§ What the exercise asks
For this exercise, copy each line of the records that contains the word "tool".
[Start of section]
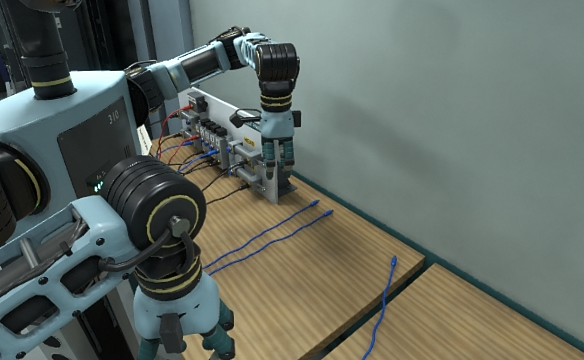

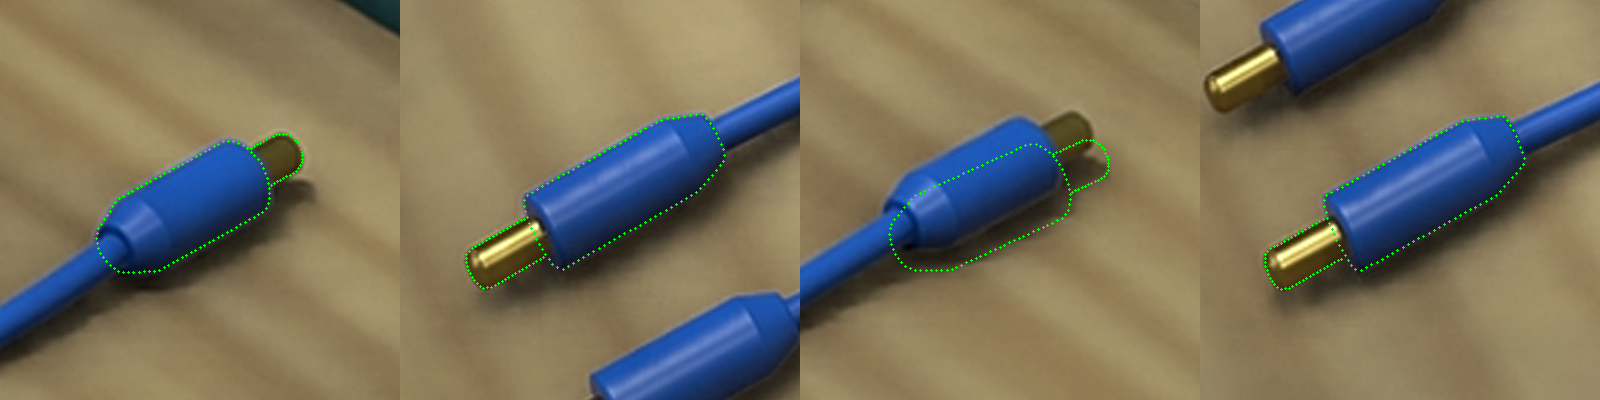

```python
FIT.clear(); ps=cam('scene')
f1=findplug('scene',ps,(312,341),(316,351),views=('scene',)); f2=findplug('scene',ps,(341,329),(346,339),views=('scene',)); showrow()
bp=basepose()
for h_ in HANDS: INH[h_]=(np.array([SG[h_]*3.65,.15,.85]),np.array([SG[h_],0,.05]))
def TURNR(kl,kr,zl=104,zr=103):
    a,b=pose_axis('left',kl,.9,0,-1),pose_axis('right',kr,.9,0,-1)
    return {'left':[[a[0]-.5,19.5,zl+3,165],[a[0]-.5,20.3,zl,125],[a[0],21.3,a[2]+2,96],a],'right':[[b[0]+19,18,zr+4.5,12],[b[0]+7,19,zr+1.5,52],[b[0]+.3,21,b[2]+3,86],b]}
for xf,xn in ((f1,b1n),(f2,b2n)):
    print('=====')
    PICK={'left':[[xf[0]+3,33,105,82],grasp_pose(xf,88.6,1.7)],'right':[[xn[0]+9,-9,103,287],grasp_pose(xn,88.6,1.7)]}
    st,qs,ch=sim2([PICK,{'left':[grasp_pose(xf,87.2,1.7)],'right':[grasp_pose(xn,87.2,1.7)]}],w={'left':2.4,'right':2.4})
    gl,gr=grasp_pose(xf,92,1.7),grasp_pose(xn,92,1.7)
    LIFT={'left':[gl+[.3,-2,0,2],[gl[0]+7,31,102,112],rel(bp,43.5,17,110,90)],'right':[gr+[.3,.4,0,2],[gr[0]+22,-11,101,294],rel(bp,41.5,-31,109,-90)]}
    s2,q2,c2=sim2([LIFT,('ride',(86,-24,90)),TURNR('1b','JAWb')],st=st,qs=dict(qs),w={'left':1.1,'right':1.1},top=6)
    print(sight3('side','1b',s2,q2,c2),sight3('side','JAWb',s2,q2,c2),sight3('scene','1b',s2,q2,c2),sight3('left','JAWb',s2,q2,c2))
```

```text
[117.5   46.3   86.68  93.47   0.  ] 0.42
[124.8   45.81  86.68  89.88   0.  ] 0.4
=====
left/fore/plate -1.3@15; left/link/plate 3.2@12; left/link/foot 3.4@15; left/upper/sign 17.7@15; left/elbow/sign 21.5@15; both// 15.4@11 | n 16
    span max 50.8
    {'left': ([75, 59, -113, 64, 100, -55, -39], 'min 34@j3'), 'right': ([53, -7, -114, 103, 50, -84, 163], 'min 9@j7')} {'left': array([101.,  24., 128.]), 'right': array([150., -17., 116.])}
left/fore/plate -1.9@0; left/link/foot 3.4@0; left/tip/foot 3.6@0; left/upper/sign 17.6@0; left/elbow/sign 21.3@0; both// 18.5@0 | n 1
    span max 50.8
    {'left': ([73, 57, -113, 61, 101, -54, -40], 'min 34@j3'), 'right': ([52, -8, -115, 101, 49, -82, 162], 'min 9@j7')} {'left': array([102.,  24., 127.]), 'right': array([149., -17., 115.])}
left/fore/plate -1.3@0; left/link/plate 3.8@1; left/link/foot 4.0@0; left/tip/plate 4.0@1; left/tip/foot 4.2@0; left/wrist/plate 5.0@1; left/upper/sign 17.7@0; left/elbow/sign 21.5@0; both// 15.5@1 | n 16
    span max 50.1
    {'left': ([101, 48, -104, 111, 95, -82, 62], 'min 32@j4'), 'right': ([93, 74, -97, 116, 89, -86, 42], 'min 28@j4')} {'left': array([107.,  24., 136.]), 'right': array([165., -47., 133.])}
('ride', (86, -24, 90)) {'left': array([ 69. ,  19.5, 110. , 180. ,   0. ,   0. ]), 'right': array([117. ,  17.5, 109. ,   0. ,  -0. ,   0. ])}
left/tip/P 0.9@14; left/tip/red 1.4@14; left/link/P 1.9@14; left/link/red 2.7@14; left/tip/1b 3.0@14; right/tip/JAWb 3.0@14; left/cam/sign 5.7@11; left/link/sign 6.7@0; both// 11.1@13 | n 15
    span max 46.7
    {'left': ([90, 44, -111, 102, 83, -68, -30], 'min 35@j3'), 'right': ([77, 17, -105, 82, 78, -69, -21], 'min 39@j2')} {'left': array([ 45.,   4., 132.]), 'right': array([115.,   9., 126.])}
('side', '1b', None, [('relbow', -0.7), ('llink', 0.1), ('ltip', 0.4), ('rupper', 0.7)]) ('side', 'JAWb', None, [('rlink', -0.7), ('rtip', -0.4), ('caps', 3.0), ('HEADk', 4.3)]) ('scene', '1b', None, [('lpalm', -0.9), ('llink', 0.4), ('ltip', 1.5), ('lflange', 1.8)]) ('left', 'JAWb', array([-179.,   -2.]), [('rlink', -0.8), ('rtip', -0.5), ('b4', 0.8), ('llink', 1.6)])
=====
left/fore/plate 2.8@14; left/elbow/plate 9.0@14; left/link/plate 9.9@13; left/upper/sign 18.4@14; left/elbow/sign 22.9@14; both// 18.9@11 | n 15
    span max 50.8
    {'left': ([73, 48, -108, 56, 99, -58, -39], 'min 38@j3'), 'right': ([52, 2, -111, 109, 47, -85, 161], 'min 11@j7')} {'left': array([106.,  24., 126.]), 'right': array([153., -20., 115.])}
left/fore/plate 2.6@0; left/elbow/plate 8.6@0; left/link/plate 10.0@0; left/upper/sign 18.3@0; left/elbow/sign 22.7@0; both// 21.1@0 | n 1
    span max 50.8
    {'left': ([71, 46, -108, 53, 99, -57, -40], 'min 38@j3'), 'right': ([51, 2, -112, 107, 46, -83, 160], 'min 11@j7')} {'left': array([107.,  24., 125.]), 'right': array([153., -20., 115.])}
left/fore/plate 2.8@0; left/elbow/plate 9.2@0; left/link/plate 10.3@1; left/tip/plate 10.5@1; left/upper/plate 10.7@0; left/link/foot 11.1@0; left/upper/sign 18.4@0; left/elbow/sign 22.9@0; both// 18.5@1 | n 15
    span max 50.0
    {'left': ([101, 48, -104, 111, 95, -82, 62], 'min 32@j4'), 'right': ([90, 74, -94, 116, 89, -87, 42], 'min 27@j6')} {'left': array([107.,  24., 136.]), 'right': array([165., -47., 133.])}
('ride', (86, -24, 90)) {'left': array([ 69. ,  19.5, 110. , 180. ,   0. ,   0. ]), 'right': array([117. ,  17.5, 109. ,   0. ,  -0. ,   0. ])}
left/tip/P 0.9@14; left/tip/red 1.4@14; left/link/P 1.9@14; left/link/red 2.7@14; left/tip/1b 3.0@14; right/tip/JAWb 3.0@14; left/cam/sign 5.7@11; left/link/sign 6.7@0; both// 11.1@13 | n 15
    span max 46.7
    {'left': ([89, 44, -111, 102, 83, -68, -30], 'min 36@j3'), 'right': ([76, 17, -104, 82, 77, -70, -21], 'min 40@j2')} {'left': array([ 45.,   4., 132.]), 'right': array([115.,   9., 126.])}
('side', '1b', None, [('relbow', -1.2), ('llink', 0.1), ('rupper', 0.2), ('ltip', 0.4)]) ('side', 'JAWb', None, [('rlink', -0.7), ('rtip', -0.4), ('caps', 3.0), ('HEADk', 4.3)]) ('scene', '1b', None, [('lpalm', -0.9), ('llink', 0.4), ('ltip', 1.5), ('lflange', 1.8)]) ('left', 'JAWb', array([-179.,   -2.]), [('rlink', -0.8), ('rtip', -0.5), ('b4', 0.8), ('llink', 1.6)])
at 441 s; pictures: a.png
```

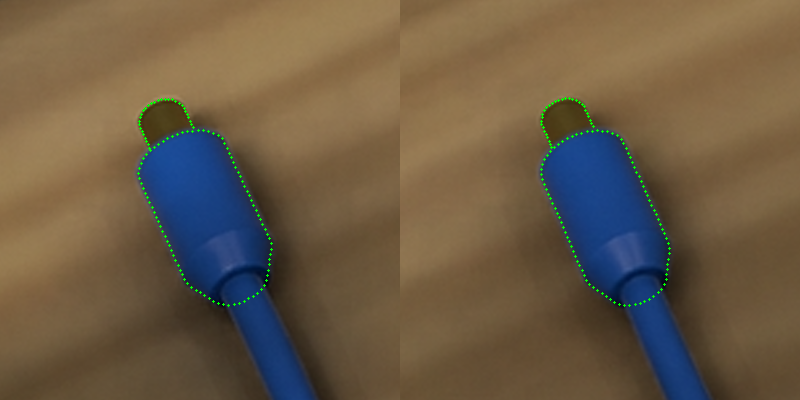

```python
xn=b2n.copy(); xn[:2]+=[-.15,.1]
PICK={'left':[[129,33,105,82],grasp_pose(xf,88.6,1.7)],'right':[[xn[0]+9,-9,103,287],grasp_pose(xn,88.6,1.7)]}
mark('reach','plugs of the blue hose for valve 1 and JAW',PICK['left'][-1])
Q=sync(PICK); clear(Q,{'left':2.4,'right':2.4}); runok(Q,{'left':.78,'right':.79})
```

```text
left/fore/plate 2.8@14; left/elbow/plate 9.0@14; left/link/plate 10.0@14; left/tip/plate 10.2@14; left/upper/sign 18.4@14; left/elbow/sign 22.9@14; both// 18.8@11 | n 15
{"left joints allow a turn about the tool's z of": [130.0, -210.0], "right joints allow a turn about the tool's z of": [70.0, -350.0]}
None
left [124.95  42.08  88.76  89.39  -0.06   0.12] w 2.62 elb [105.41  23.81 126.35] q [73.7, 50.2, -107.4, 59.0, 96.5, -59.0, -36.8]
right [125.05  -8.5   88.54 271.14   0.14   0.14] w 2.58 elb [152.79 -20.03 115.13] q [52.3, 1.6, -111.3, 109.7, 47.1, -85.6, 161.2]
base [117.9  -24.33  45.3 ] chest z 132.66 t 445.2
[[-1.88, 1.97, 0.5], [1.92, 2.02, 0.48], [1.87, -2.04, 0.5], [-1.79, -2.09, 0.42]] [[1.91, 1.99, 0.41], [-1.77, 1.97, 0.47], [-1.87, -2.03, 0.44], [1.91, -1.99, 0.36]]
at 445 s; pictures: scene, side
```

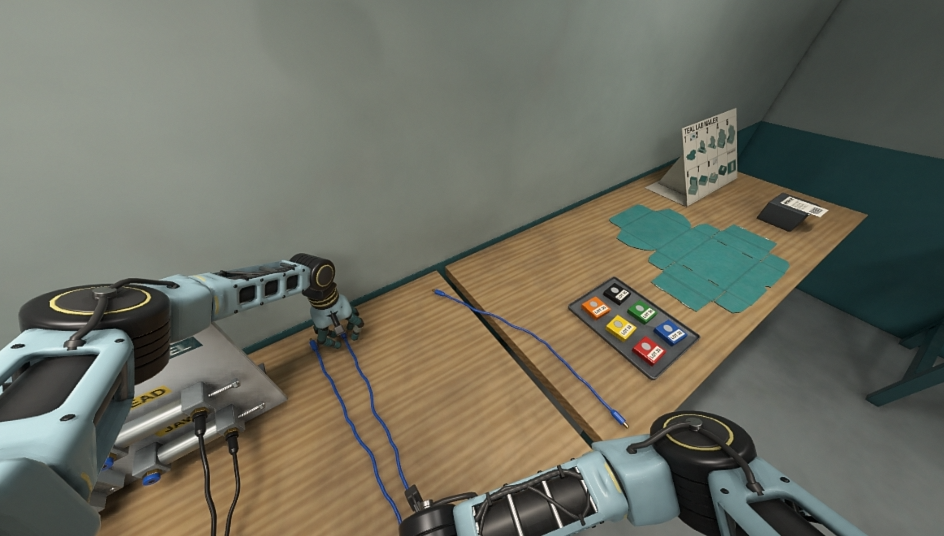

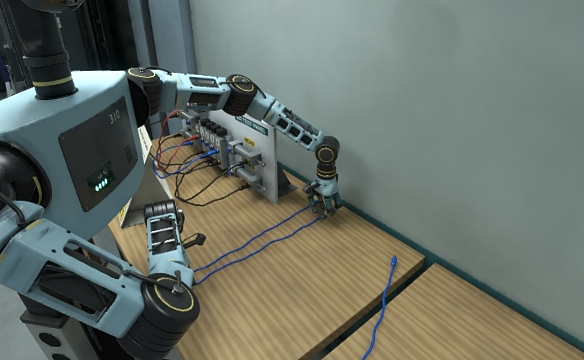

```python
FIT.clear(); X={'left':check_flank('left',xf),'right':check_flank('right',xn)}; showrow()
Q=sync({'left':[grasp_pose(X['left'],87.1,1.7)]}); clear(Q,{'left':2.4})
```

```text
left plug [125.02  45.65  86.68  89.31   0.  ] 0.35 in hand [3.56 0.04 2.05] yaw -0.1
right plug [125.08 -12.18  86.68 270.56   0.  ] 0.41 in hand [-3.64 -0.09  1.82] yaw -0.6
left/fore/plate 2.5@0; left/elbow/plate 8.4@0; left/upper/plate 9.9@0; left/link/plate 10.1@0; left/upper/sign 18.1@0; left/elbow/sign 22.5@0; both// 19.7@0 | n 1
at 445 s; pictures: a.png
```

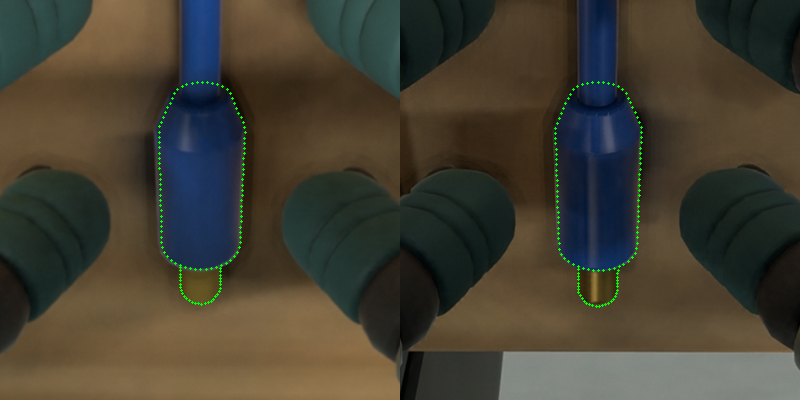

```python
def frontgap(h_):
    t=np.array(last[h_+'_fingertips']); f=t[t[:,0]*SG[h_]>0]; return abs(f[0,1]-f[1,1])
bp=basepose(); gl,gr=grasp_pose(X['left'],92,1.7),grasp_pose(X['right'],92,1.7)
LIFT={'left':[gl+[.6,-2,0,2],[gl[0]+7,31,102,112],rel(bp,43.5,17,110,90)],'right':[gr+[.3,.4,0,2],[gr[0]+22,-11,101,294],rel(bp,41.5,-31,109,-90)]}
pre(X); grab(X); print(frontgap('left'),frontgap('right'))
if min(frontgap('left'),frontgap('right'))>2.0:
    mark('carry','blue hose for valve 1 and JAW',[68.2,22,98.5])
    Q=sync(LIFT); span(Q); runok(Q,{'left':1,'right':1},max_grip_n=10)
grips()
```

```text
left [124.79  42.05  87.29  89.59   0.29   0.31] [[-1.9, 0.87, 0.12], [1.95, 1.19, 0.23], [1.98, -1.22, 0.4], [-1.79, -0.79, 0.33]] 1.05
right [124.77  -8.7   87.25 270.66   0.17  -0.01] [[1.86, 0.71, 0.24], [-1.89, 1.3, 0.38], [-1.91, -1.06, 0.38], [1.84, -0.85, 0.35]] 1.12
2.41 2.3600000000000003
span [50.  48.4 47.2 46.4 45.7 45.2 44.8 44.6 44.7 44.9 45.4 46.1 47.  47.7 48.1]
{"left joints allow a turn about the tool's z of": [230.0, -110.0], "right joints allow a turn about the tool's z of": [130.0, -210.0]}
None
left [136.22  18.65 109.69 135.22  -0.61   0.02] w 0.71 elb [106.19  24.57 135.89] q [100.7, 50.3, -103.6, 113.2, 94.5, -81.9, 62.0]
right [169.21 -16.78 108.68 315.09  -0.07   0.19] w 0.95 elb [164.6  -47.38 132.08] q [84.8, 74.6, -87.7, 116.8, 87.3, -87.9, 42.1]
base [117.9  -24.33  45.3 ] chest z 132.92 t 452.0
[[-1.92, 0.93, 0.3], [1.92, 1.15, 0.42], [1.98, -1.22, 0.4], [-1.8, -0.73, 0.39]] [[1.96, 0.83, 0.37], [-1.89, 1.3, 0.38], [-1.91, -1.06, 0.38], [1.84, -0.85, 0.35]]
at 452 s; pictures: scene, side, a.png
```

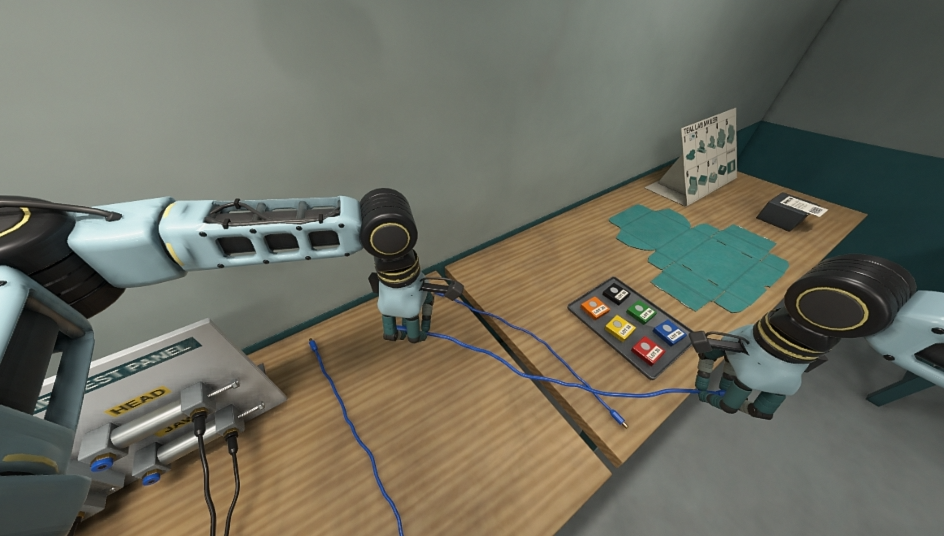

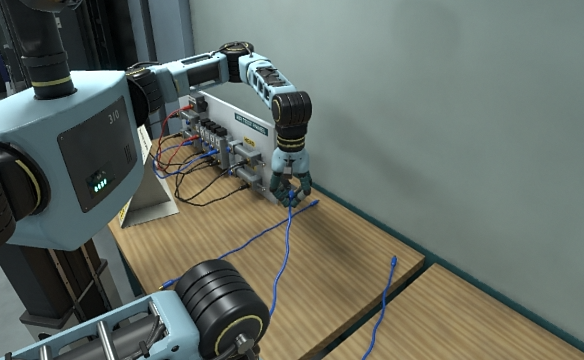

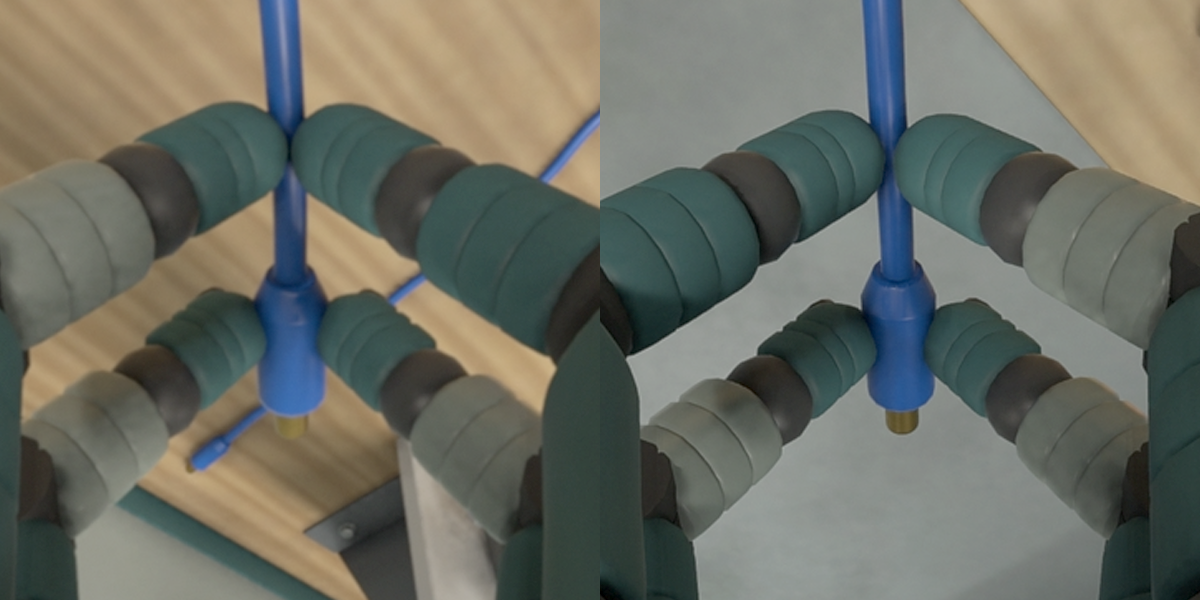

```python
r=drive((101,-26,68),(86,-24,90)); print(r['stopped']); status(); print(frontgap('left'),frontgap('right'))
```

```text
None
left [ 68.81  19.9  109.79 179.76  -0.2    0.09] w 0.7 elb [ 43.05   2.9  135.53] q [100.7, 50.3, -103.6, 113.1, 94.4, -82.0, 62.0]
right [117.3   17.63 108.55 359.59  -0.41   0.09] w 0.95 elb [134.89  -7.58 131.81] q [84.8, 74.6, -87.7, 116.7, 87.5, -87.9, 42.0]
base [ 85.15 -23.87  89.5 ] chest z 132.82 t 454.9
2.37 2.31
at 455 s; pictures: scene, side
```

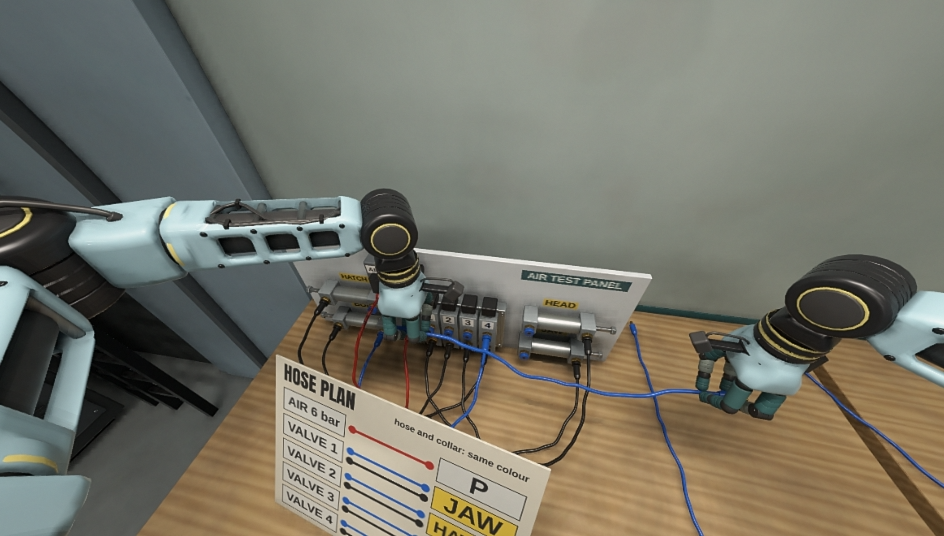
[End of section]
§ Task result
{"left joints allow a turn about the tool's z of": [130.0, -210.0], "right joints allow a turn about the tool's z of": [70.0, -350.0]}
{"left joints allow a turn about the tool's z of": [230.0, -110.0], "right joints allow a turn about the tool's z of": [130.0, -210.0]}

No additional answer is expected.